Более того, по его мнению, мало кто из разрабатывающих концепции сотрудничества с Китаем понимает, что такое Китай. «Один из ярких примеров – концепция разворота России на Восток. Что от нее получила Россия? Ничего. Прежде всего потому, что Китаю все равно, куда Россия разворачивается – а этого авторы концепции не учли. Сейчас вот Китаю предлагается войти в общее евразийское пространство – а надо ли оно Китаю? Нет. Знают ли об этом разработчики концепции? Увы, есть в России такой бизнес – продажа концепций. А нужно привлекать специалистов, понимающих, что такое реальный Китай», – говорит эксперт.
Между тем, чем больше мы привязываемся к экономике Китая, тем больше «отвязываемся» от экономики других стран Азии, уверен Маслов. «А ведь у России сейчас есть уникальная возможность стать реальной альтернативой для тех азиатских стран, которые устали и от диктата Китая, и от диктата США – и ищут возможность третьего пути, как во времена движения неприсоединения времен противостояния СССР и США», – говорит он. И здесь, возвращаясь к ВЭФ, можно сказать, что скромность уровня китайской делегации во многом пошла во благо. Во всяком случае, переговоры на самом высоком уровне с Южной Кореей, Японией и Индией дают надежду на то, что и другие страны Юго-Восточной Азии получат должное внимание со стороны России.
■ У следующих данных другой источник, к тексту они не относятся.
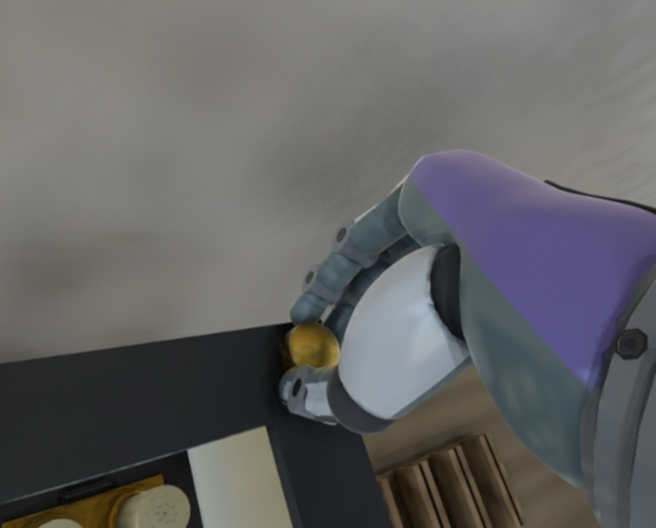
К примеру, Япония очень заинтересована в транспортировке своих грузов не через создаваемый Китаем транспортный коридор в Европу, а через российский Транссиб. «Транспортные коридоры, в которых используется Транссиб, очень востребованы японской стороной», – заявил на ВЭФ президент Toyo Trans Inc. Исао Такахаси. Свои экономические интересы есть и у Индии, которая помнит о тесном сотрудничестве времен СССР. А товарооборот с Южной Кореей и сегодня выше, чем с Китаем – $5,7 млрд против $4,9 млрд по итогам I полугодия 2019 года. Остается надеяться, что заключенные на ВЭФ соглашения с этими странами о расширении сотрудничества не останутся благими пожеланиями.
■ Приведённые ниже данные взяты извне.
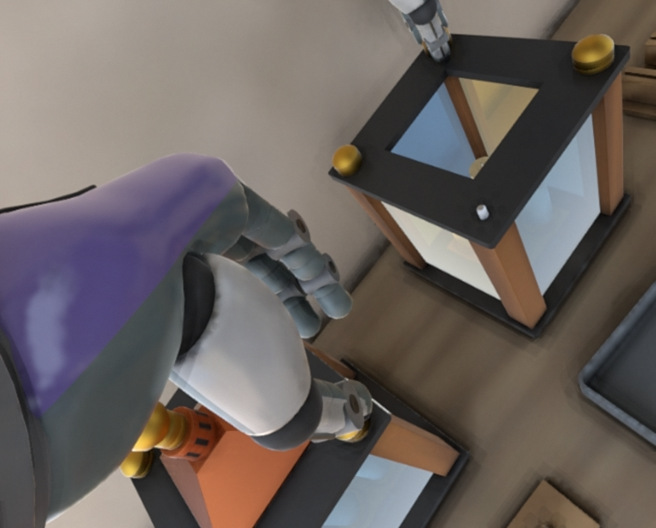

Что же касается Китая, то здесь, по мнению Маслова, есть множество возможностей наладить действительно взаимовыгодное партнерство без особых материальных вложений. «Во-первых, нам нужна новая подготовка кадров – сегодня китаистов готовят к тому Китаю, которого нет. Во-вторых, нужно участие государства для переподготовки кадров по торговле с Китаем – с участием РСПП и «Опоры России». Нужно создать информационные ресурсы на китайском языке, рассказывающие о возможностях и особенностях России на платформах, доступных в Китае. Нужно в каждом регионе создать специальные экспертно-консультационные органы. В том числе, чтобы отсечь проекты безумных китайских мечтателей – вроде того, чей проект поворота сибирских рек в Китай обсуждал аж Совет Федерации. Особенно важно проводить обучение региональных руководителей на Дальнем Востоке, где среди них распространен либо алармизм, либо пораженчество», – перечисляет Маслов.
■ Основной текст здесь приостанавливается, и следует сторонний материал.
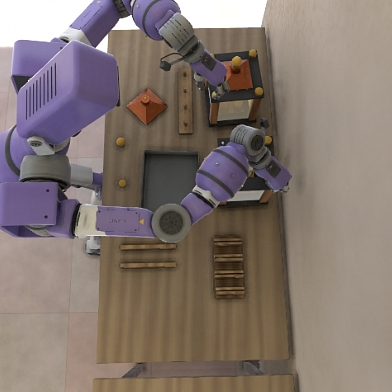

А главное, России необходимо максимально диверсифицировать свое сотрудничество в Азиатско-Тихоокеанском регионе. «Нужно создавать мощные содружества с другими азиатскими странами – в первую очередь, страны АСЕАН, Индонезия, Япония, – путем обсуждения общей угрозы монополизации торговых путей в Азии. С Южной Кореей и Индией надо просто выстраивать новую концепцию взаимоотношений», – считает Маслов. Но там также все упирается в то, что у нас принципиальные решения принимают люди, не разбирающиеся в особенностях этого региона, вздыхает он.